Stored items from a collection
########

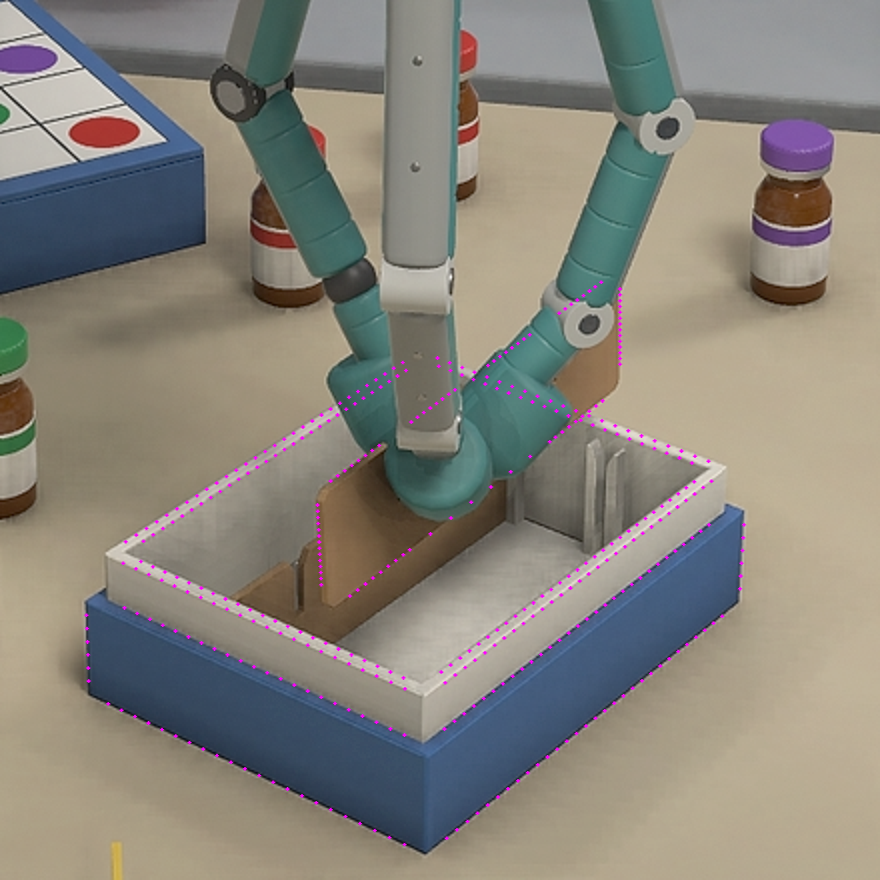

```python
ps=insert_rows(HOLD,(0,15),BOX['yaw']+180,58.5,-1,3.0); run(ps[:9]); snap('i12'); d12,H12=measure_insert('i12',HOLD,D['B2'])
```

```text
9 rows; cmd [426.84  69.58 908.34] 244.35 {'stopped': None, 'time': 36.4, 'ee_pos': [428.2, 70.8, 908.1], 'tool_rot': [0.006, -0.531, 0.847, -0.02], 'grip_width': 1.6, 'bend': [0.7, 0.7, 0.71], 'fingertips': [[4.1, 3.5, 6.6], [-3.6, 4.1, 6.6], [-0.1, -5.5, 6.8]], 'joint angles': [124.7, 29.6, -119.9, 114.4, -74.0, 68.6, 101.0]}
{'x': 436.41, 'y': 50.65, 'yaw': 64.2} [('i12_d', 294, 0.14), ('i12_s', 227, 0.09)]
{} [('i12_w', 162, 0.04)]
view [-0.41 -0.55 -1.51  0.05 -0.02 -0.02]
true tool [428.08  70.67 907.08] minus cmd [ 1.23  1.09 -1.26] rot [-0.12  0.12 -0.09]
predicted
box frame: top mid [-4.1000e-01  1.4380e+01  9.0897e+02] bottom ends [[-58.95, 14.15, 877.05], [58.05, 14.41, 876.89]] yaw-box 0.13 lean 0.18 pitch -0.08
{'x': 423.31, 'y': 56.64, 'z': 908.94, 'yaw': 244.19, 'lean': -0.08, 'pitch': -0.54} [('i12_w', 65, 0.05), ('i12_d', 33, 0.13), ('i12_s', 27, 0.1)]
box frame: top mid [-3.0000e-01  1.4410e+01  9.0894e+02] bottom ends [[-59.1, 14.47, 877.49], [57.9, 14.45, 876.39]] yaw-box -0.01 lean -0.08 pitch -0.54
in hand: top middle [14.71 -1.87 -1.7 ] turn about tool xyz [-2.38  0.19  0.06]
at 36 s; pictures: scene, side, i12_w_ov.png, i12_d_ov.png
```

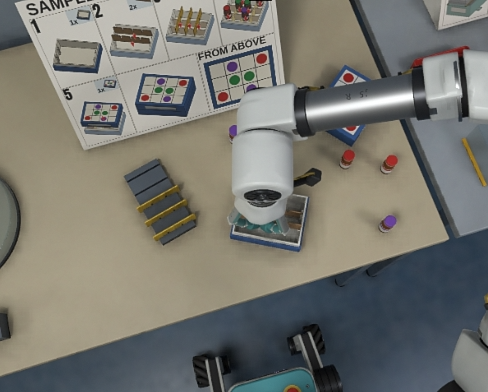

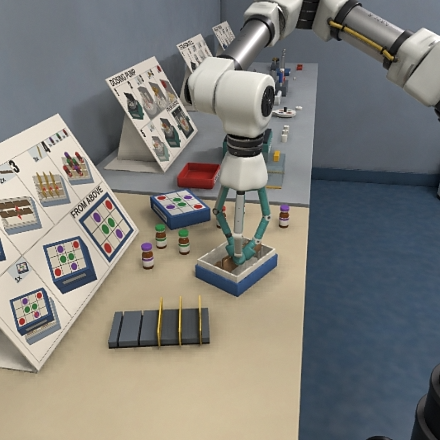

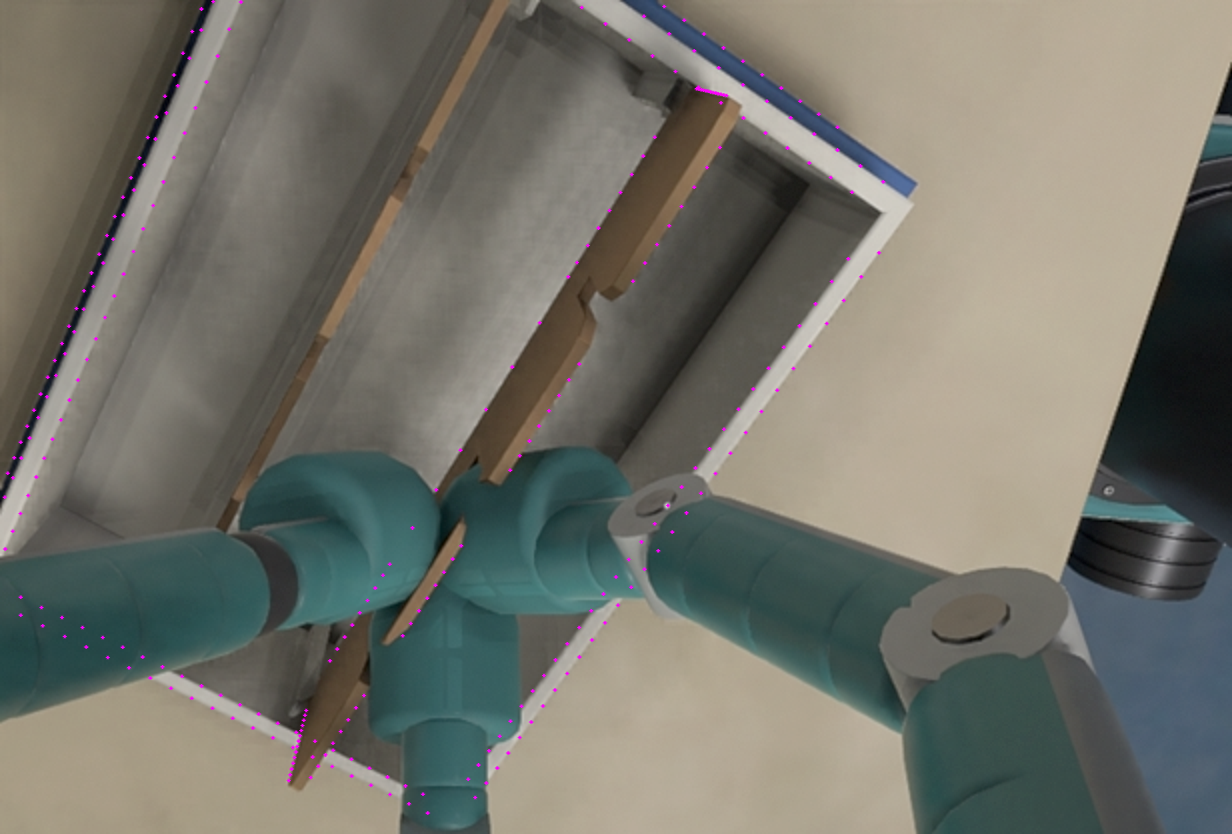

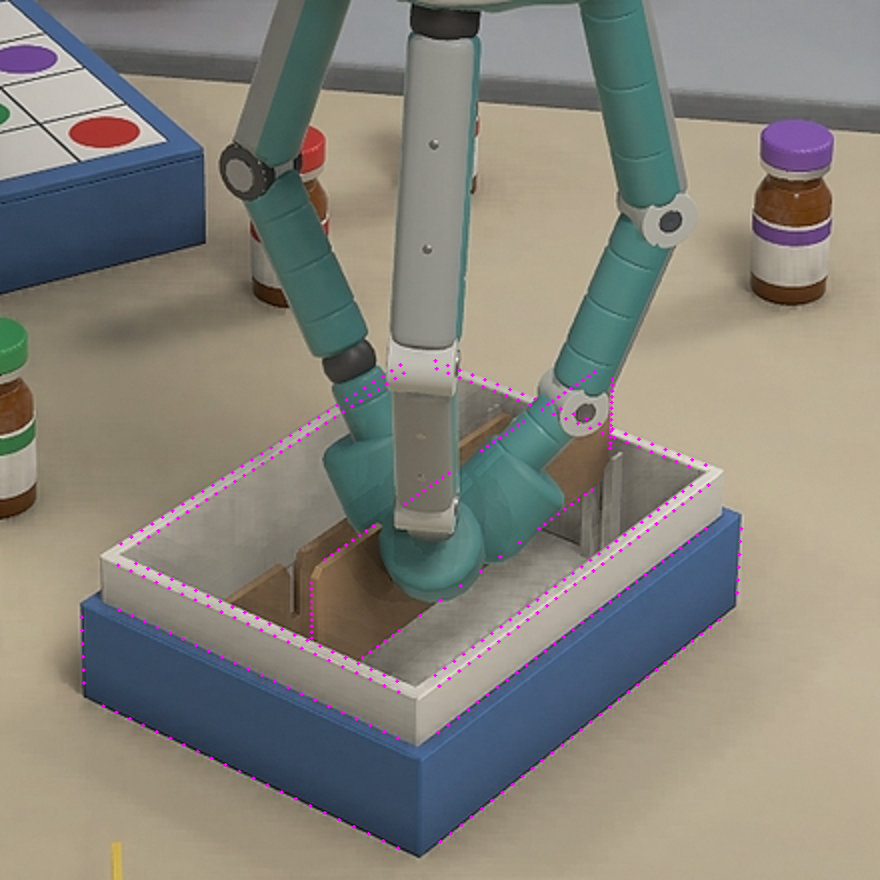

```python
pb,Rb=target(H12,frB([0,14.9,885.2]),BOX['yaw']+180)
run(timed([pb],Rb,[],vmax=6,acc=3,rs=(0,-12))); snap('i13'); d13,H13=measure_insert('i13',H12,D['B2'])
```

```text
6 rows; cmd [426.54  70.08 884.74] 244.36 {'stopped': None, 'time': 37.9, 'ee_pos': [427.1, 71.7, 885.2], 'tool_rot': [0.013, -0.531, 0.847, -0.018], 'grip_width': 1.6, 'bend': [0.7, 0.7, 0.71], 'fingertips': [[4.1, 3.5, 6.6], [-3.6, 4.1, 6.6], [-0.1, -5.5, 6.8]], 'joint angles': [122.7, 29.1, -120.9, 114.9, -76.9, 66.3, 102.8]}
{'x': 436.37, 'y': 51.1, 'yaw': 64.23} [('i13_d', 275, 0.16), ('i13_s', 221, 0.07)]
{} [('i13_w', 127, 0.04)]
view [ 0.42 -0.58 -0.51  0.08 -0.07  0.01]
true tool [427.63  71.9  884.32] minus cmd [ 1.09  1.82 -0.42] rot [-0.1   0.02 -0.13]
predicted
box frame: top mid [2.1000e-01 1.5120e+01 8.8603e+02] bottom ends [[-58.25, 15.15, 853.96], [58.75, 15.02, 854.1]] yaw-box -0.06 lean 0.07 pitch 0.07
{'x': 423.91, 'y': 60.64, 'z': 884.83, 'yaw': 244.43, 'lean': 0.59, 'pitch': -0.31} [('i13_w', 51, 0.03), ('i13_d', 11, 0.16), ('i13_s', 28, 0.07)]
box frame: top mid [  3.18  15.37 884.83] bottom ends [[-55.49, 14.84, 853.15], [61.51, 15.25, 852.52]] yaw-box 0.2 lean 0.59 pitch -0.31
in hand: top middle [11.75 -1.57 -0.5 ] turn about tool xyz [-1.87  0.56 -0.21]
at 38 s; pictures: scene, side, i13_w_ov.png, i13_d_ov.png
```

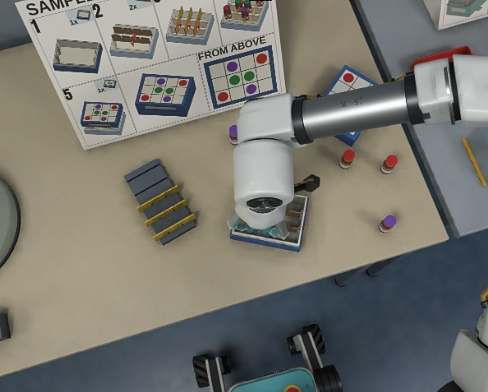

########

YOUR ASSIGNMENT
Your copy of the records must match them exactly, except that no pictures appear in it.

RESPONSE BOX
```python
ps=insert_rows(HOLD,(0,15),BOX['yaw']+180,58.5,-1,3.0); run(ps[:9]); snap('i12'); d12,H12=measure_insert('i12',HOLD,D['B2'])
```

```text
9 rows; cmd [426.84  69.58 908.34] 244.35 {'stopped': None, 'time': 36.4, 'ee_pos': [428.2, 70.8, 908.1], 'tool_rot': [0.006, -0.531, 0.847, -0.02], 'grip_width': 1.6, 'bend': [0.7, 0.7, 0.71], 'fingertips': [[4.1, 3.5, 6.6], [-3.6, 4.1, 6.6], [-0.1, -5.5, 6.8]], 'joint angles': [124.7, 29.6, -119.9, 114.4, -74.0, 68.6, 101.0]}
{'x': 436.41, 'y': 50.65, 'yaw': 64.2} [('i12_d', 294, 0.14), ('i12_s', 227, 0.09)]
{} [('i12_w', 162, 0.04)]
view [-0.41 -0.55 -1.51  0.05 -0.02 -0.02]
true tool [428.08  70.67 907.08] minus cmd [ 1.23  1.09 -1.26] rot [-0.12  0.12 -0.09]
predicted
box frame: top mid [-4.1000e-01  1.4380e+01  9.0897e+02] bottom ends [[-58.95, 14.15, 877.05], [58.05, 14.41, 876.89]] yaw-box 0.13 lean 0.18 pitch -0.08
{'x': 423.31, 'y': 56.64, 'z': 908.94, 'yaw': 244.19, 'lean': -0.08, 'pitch': -0.54} [('i12_w', 65, 0.05), ('i12_d', 33, 0.13), ('i12_s', 27, 0.1)]
box frame: top mid [-3.0000e-01  1.4410e+01  9.0894e+02] bottom ends [[-59.1, 14.47, 877.49], [57.9, 14.45, 876.39]] yaw-box -0.01 lean -0.08 pitch -0.54
in hand: top middle [14.71 -1.87 -1.7 ] turn about tool xyz [-2.38  0.19  0.06]
at 36 s; pictures: scene, side, i12_w_ov.png, i12_d_ov.png
```





```python
pb,Rb=target(H12,frB([0,14.9,885.2]),BOX['yaw']+180)
run(timed([pb],Rb,[],vmax=6,acc=3,rs=(0,-12))); snap('i13'); d13,H13=measure_insert('i13',H12,D['B2'])
```

```text
6 rows; cmd [426.54  70.08 884.74] 244.36 {'stopped': None, 'time': 37.9, 'ee_pos': [427.1, 71.7, 885.2], 'tool_rot': [0.013, -0.531, 0.847, -0.018], 'grip_width': 1.6, 'bend': [0.7, 0.7, 0.71], 'fingertips': [[4.1, 3.5, 6.6], [-3.6, 4.1, 6.6], [-0.1, -5.5, 6.8]], 'joint angles': [122.7, 29.1, -120.9, 114.9, -76.9, 66.3, 102.8]}
{'x': 436.37, 'y': 51.1, 'yaw': 64.23} [('i13_d', 275, 0.16), ('i13_s', 221, 0.07)]
{} [('i13_w', 127, 0.04)]
view [ 0.42 -0.58 -0.51  0.08 -0.07  0.01]
true tool [427.63  71.9  884.32] minus cmd [ 1.09  1.82 -0.42] rot [-0.1   0.02 -0.13]
predicted
box frame: top mid [2.1000e-01 1.5120e+01 8.8603e+02] bottom ends [[-58.25, 15.15, 853.96], [58.75, 15.02, 854.1]] yaw-box -0.06 lean 0.07 pitch 0.07
{'x': 423.91, 'y': 60.64, 'z': 884.83, 'yaw': 244.43, 'lean': 0.59, 'pitch': -0.31} [('i13_w', 51, 0.03), ('i13_d', 11, 0.16), ('i13_s', 28, 0.07)]
box frame: top mid [  3.18  15.37 884.83] bottom ends [[-55.49, 14.84, 853.15], [61.51, 15.25, 852.52]] yaw-box 0.2 lean 0.59 pitch -0.31
in hand: top middle [11.75 -1.57 -0.5 ] turn about tool xyz [-1.87  0.56 -0.21]
at 38 s; pictures: scene, side, i13_w_ov.png, i13_d_ov.png
```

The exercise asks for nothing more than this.